THE FIRST 100 YEARS OF JWT & UNILEVER 1902-2002: Private View 1970s

Before we discuss what Unilever was up to in the 70s, I thought we might have a brief reminder of what the world was up to 30 years ago. So here are a few headlines.

Edward Heath is Prime Minister. Jimi Hendrix dies. Britain adopts decimal currency. The Watergate scandal. The Joy of Sex is published. The first test tube baby is born. (These two are not in any way associated.) The Exorcist scares millions. Pol Pot takes over Cambodia. Bill Gates and Paul Allen start a company called Microsoft. Winter of discontent.

On a personal level, I was splitting my time equally between attending Slough Grammar School and trying desperately hard not to be repellent to members of the opposite sex.

So you can imagine my delight upon seeing the new Denim commercial. The bad news was this product was aimed at "men who don't have to try too hard". Sadly this didn't appear to include me because when all you've got is a small moped and spots you have to try very bloody hard indeed.

However the possibility of having an attractive woman put her hand down my shirt just by putting on this aftershave proved hard to resist. Besides which I felt it was time to upgrade to something a bit more sophisticated than Blue Stratos. The greatest compliment I can pay the Denim campaign is that with the benefit of hindsight it seems to be the Godfather of the very wonderful Lynx campaign.

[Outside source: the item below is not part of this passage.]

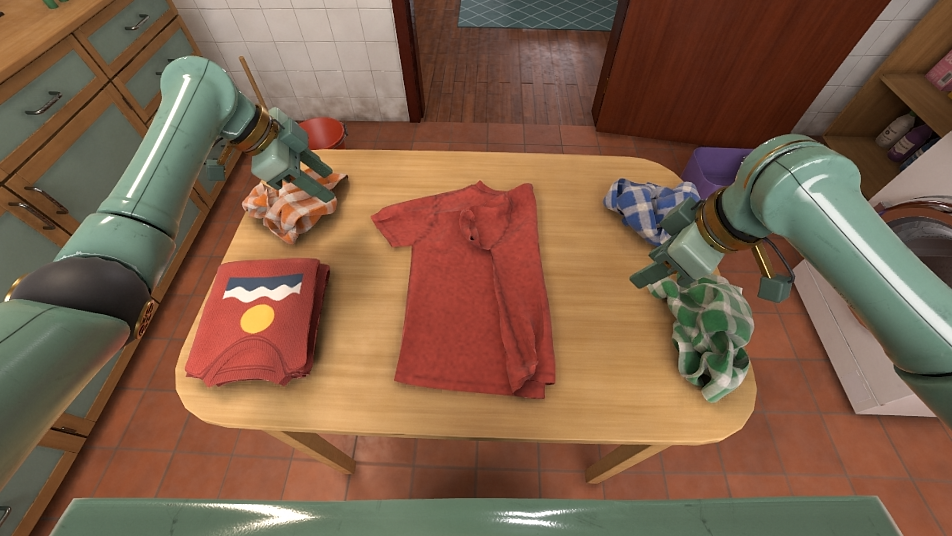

Persil advertising throughout the 70s demonstrated many of the attributes we're familiar with today. Then as now Unilever believed in engendering its advertising with a healthy dose of humanity, as opposed to P&G's science lesson. It is this approach that is responsible for sustaining this brand not just for years but for decades.

Celebrity endorsement was as popular in the 70s as it is now. Lux has a long track record in this department and the two commercials I've been asked to look at both feature what were seriously big stars of the time - Julie Christie and Sophia Loren. The interesting difference between then and now is that 30 years ago, all the celebrities really had to do was say that they used the product whereas these days they're required to do a little more.

Harmony Hairspray was also launched in the 70s with the claim that you couldn't tell whether or not a girl was wearing it. This proposition arrived in the form of just five words: "Is she or isn't she?" The line, at least, entered the national vocabulary for a while which is no mean achievement for a haircare brand.

By this point in the review, I have to say how constantly struck I am by advertising as a reference point. Each time the tape rolls forward to reveal another ad from three decades ago it instantly puts you in mind of what you were doing and where you were doing it.

The launch of Sunsilk hairspray was something else that occurred in the 70s. We're told that Sunsilk's new hairsray is "as soft as a whispered secret". Well, I'm not entirely sure about that but the production values seemed high for the time so I checked the factfile and discovered that the first film ("lake") was directed by none other than Hugh Hudson and the second ("conservatory") was directed by Adrian Lyne. Did they work?

Well the brand is still on our shelves 30 years on, so I guess they did.

An even better example of a forever brand was and still is Oxo. In the early 70s "the family" was yet to be born; instead we have a forerunner, the Oxo "couple". Katie and Philip.

This work is simply a part of 70 years of diligent undertaking by thousands of people that led to something really quite remarkable. It turned a cube of Sodium 5 Riboneucleotide into a much loved brand and a household name.

Unilever has a tradition of approving that sort of thing, long may it continue.